Staffing crisis prompts school employees to ask for support, patience

On the first day of school Benjamin E. Mays elementary school in St. Paul last year, teachers greeted returning students at with sidewalk chalk and confetti.

As public schools across Minnesota scramble to fill open positions before classes resume, union members coming back to work this fall asked families for patience, and called on school leaders to offer more incentives – financial and professional – to ease the staffing shortage.

“The working conditions in our schools have suffocated many teachers’ passion for teaching,” said Dr. Mara Borges-Gatewood, who teaches English-language learners in the White Bear Lake district. “There are just so many things being asked from us, and we can’t do them anymore.”

U.S. schools are looking to fill 300,000 positions nationwide, according to an estimate from the nation’s largest teachers’ union, the National Education Association (NEA).

It’s likely to be a rocky start to the school year for many, and Education Minnesota President Denise Specht asked for patience from parents and students.

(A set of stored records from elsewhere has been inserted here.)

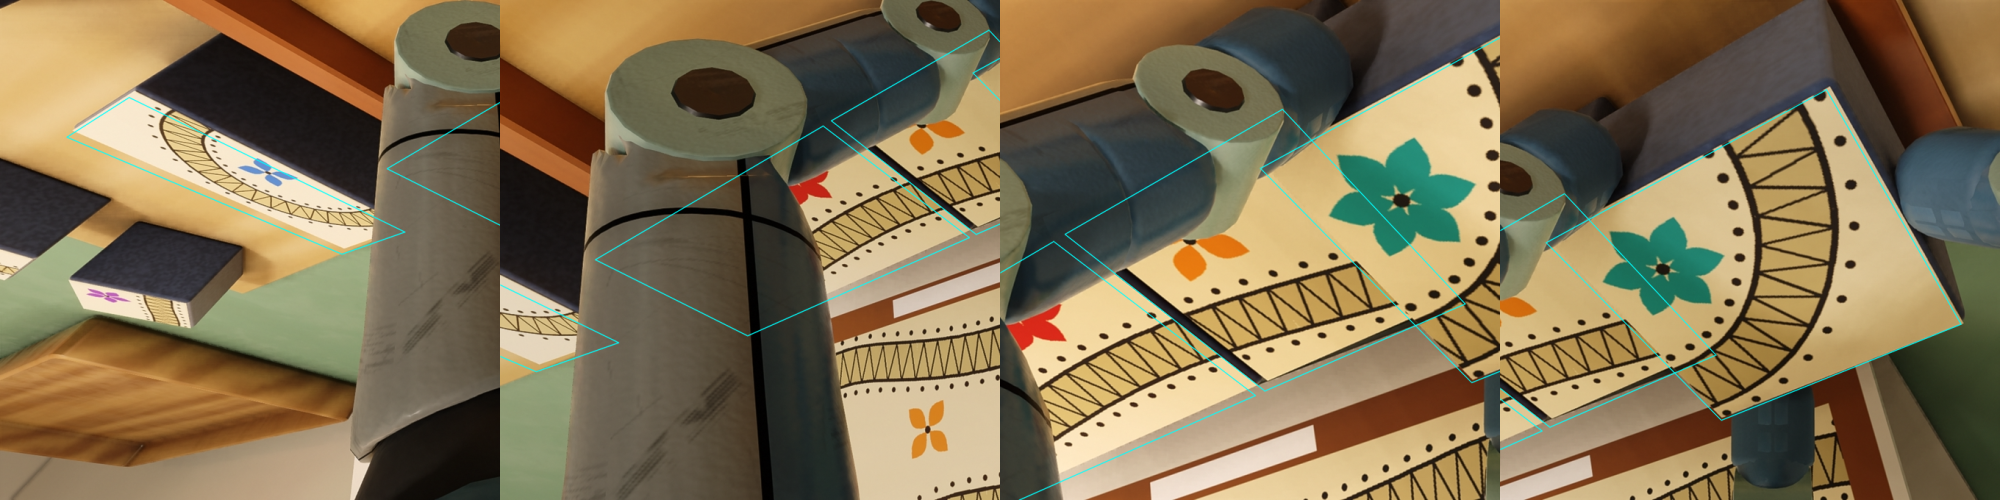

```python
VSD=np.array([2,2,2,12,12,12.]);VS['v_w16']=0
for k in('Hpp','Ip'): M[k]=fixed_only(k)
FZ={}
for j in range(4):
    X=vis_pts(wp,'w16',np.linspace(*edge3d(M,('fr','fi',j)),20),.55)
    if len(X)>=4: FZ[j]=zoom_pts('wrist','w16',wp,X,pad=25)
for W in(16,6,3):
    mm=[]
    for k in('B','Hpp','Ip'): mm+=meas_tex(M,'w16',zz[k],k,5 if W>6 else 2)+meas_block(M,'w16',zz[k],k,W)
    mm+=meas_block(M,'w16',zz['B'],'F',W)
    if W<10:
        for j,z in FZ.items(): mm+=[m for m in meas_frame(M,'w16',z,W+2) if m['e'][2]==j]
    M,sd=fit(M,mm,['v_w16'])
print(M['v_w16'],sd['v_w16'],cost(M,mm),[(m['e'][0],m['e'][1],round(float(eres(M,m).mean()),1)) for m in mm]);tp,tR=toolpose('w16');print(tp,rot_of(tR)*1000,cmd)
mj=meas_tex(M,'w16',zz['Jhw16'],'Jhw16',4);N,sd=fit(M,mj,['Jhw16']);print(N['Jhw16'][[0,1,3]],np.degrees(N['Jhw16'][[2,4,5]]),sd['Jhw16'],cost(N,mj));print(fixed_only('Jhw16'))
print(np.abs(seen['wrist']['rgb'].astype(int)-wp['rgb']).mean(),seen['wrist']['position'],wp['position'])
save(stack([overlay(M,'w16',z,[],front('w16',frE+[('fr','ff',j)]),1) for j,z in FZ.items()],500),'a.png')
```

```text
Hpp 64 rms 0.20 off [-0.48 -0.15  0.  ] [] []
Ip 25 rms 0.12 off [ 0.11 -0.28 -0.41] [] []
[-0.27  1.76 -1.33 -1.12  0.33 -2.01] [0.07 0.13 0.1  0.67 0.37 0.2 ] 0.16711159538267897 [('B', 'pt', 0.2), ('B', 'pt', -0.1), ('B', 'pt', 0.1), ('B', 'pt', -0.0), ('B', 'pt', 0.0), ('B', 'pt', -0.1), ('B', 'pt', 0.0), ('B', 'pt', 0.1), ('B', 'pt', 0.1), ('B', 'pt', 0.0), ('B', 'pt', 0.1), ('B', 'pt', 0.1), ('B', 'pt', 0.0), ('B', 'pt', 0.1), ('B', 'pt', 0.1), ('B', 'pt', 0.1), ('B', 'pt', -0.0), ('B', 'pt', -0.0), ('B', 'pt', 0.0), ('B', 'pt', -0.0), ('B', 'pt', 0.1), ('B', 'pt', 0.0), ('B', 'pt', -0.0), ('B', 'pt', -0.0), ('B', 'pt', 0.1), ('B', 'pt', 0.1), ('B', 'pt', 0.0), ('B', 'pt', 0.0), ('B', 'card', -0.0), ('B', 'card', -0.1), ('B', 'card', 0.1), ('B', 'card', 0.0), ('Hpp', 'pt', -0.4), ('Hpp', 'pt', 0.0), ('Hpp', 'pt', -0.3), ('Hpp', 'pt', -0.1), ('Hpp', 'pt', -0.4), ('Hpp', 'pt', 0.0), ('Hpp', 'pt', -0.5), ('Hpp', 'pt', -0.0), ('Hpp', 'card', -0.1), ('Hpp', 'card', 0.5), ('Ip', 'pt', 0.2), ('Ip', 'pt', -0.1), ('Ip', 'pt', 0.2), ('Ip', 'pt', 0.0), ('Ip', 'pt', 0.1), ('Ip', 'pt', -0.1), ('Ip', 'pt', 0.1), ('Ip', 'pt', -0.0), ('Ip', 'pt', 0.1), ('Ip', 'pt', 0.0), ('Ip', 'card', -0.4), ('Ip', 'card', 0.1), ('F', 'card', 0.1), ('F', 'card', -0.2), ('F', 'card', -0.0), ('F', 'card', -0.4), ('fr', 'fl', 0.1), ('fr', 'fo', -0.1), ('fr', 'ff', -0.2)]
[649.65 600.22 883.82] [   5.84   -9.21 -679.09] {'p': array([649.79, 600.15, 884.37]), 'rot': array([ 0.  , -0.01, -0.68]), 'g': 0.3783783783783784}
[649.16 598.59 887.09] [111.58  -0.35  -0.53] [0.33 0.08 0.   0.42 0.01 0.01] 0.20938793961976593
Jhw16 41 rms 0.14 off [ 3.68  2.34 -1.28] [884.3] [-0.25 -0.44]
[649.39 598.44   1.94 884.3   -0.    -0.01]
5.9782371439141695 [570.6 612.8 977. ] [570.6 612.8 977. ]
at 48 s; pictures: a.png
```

“Take a breath and remember that the educators and staff who chose to come back this fall did so because they really care about the students and want them to succeed,” she said.

Staffing challenges hit school districts hard after the COVID-19 outbreak, but Borges-Gatewood and other school employees, speaking during a press conference today, said the issues driving workers to leave began well before the pandemic. They include unsustainable workloads, uncompetitive pay and, for hourly workers, lack of access to unemployment-insurance benefits.

Brooke Malek, a licensed school nurse in the Morris Area School District, said nurses are stretched thin across multiple school buildings, with many “leaving for better paying jobs.” Jeanne Fox, an education support professional from Osseo, said her district nickeled and dimed support staff in contract negotiations, despite piling on responsibilities – like covering for absent classroom teachers – over the last two years.

“This extra workload burnt out a lot of school support staff,” Fox said. “They’re expected to step up to the plate, but their extra effort didn’t result in more pay.”

The State of Minnesota’s projected $9.4 billion budget surplus offered lawmakers an opportunity to give school districts more funds to recruit and retain workers. But Republicans who control the Senate never took up a spending package, backed by Gov. Tim Walz and the DFL-controlled House, that would have delivered $1 billion to schools.

Lawmakers also failed to pass legislation that would extend unemployment benefits to hourly school employees in Minnesota, one of just a handful of states that bar school bus drivers, custodians, nutritional workers and others from access.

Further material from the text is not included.